- Top performing civil servants will for the first time be paid cash bonuses under a new public service reward scheme.
- Performance appraisals are mostly used in the private sector to make decisions on promotions, salary reviews, bonuses, and dismissals.
- Weak performance management has been blamed for low productivity in the civil service and poor delivery of public services.
Top performing civil servants will for the first time be paid cash bonuses under a new public service reward scheme that may also get some of their counterparts sacked for low productivity.
The bonus policy, borrowed from the practice in the private sector, will see government workers such as teachers, doctors and nurses who meet annual targets set by performance contracting committees receive cash rewards on top of their salaries and allowances.
“The objective of the scheme shall be to reward excellent performance by public officers,” say the newly gazetted performance management regulations published by the Public Service Commission (PSC).
“The Commission shall seek the advice of the Salaries and Remuneration Commission (SRC) where the Commission intends to award cash prizes under the awards scheme.”
Performance appraisals are mostly used in the private sector to make decisions on promotions, salary reviews, bonuses, and dismissals.
The publishing of the Public Service Commission (PSC) Performance Management Regulations 2021 paves the way for formation of an awards scheme targeting employees who exhibit ethical practices and also come up with innovations that lead to improved public service delivery.
Weak performance management has been blamed for low productivity in the civil service and poor delivery of public services.
The regulations require each public body — State department or agency — to set up a performance contracting committee to set targets, monitor and evaluate employee performance.
The committee will be made up of two commissioners appointed by the PSC chairperson, a representative of the line ministry, a person from the Treasury and two other people from selected public bodies.
Poor performers who fail to improve after support programmes such as retraining, redeployment, coaching and counselling risk sacking.
“Impose sanctions on the employee including, warning, deferment of increment, demotion, withholding promotion and non-renewal of contract in accordance with the Act,” say the new regulations.
The SRC has on several occasions raised the alarm on the disconnect between civil servants’ productivity and their remuneration, retention or promotion.
The new regulations come at a time many State-owned entities, including Kenya Airways, Kenya Power and Kenya Railways, have had their services questioned despite their continued reliance on the Exchequer.
The billions of shillings transferred to State corporations are widely seen to be more than the socio-economic benefits accruing to taxpayers.
These transfers limit the amount of resources available for funding other critical areas of the economy such as health and security.
Kenya has about 260 State companies and the Treasury recently estimated that taxpayers may spend about Sh382 billion in keeping afloat operations of 18 of them in the next five years.

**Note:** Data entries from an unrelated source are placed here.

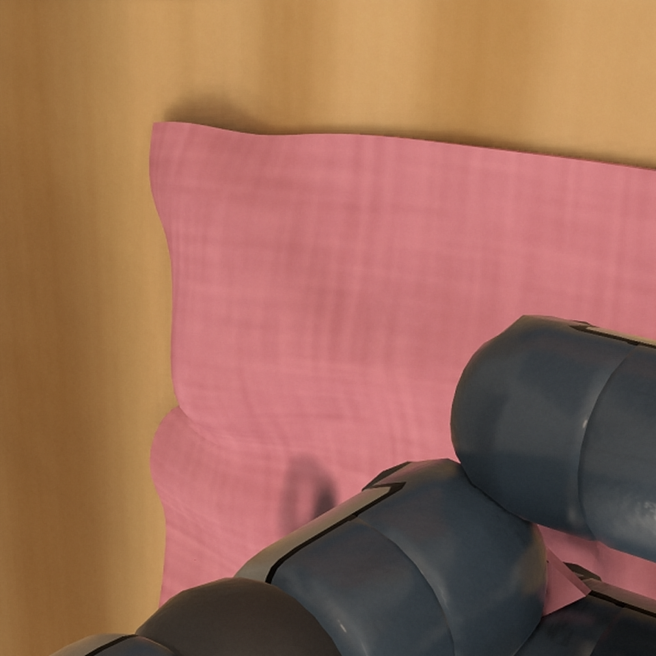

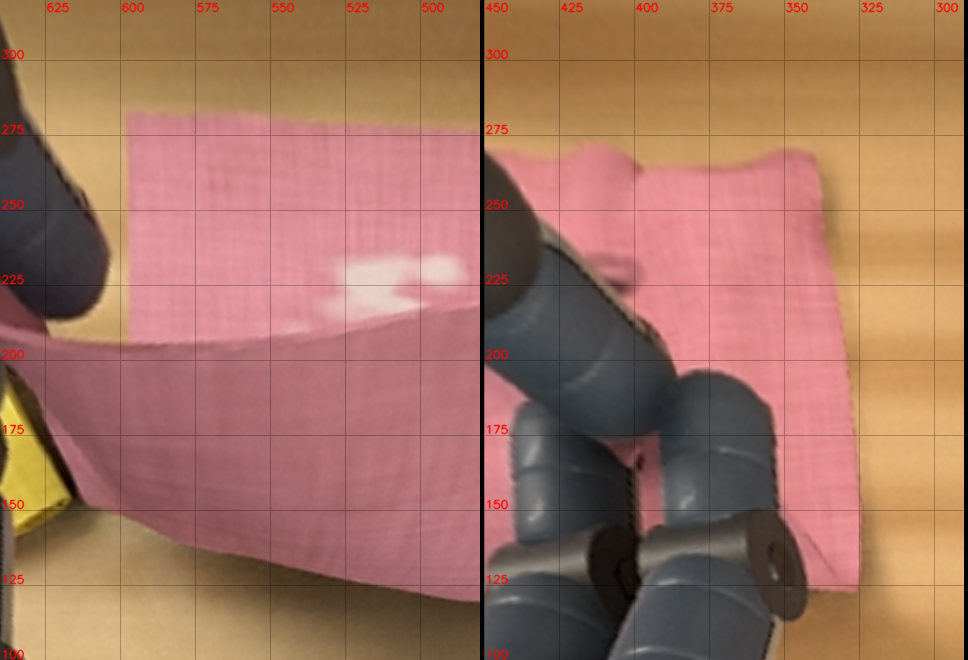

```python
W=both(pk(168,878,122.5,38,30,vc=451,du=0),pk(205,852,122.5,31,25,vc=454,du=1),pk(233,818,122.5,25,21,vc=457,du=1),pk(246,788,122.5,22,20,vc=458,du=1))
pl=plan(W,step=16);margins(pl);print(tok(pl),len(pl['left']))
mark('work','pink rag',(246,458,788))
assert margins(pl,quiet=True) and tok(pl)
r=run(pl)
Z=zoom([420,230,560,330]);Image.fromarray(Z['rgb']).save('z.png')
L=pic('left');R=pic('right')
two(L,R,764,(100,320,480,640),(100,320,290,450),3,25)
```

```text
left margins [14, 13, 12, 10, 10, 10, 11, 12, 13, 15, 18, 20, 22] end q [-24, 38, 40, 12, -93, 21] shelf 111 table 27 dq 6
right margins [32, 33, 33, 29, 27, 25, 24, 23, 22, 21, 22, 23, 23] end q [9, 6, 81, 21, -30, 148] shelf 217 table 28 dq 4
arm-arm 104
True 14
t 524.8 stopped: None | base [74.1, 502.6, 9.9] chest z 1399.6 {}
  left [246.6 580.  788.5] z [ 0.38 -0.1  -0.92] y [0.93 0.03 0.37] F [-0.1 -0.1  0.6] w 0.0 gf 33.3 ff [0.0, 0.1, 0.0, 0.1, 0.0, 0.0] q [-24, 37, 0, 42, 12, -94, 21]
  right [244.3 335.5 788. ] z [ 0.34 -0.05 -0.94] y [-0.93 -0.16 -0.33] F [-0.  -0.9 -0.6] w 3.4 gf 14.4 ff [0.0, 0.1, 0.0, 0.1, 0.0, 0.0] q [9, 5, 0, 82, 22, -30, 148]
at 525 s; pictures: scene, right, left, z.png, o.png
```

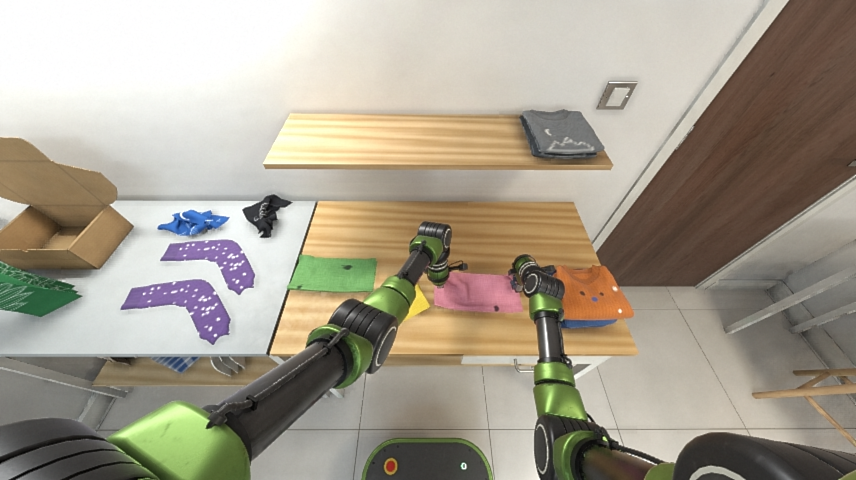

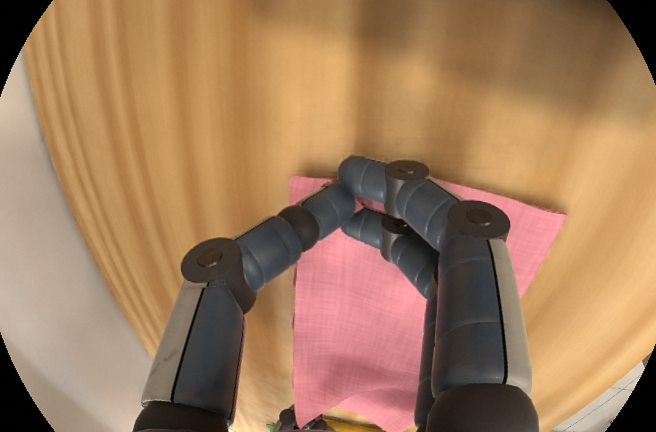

The International Monetary Fund has been pushing Kenya to start rolling out changes in these institutions, including cutting duplicated roles and trimming the headcount.
Public sector wage bill in Kenya has been ballooning over time, rising by 45 percent from Sh461.74 billion in 2015 to Sh669.62 billion in 2019 amid public outcry over poor public services.
The number of public sector workers rose by 14.7 percent from 754,200 to 865,200 in the review period, meaning that remuneration grew at a faster pace.
The SRC data shows current proportion of allowances to gross salary ranges from 43 percent to 259 percent across sub-sectors in the public sector, rising the wage bill.
The share of compensation of employees in total national government expenditure has nearly doubled from 14.3 percent in the 2013/2014 financial year to 25 percent in 2017/18, partly due to wage rises from collective bargaining agreements.
The wage bill to gross domestic product (GDP) ratio stood at 8.3 percent in 2019/20 against an average of 7.5 per cent for developing countries.
SRC vice chairperson Dalmas Otieno in November 2019 said some public offices have deliberately allowed duplication of roles and payment of multiple allowances without any focus on productivity.
“Right now we have so many public servants who can’t give you their job description. Playing second fiddle to productivity has to stop,” said Mr Otieno.
Now, every public institution will have to develop service delivery standards, specifying ways of monitoring and evaluating the quality of service.
This will be submitted to PSC for approval.
Cabinet secretaries will ensure that performance contracts for all State departments and State agencies in their ministries are signed by August 15 of every year.
The Cabinet Secretary will also oversee annual staff performance appraisal and nomination of employees to be considered for annual honours and awards.
Employees will be given feedback on their performance at least once every three months followed by the overall score at the end of the year.
The private sector has been running on a similar approach by using employees to create new revenue streams or find new ways of doing the existing businesses at a lower cost.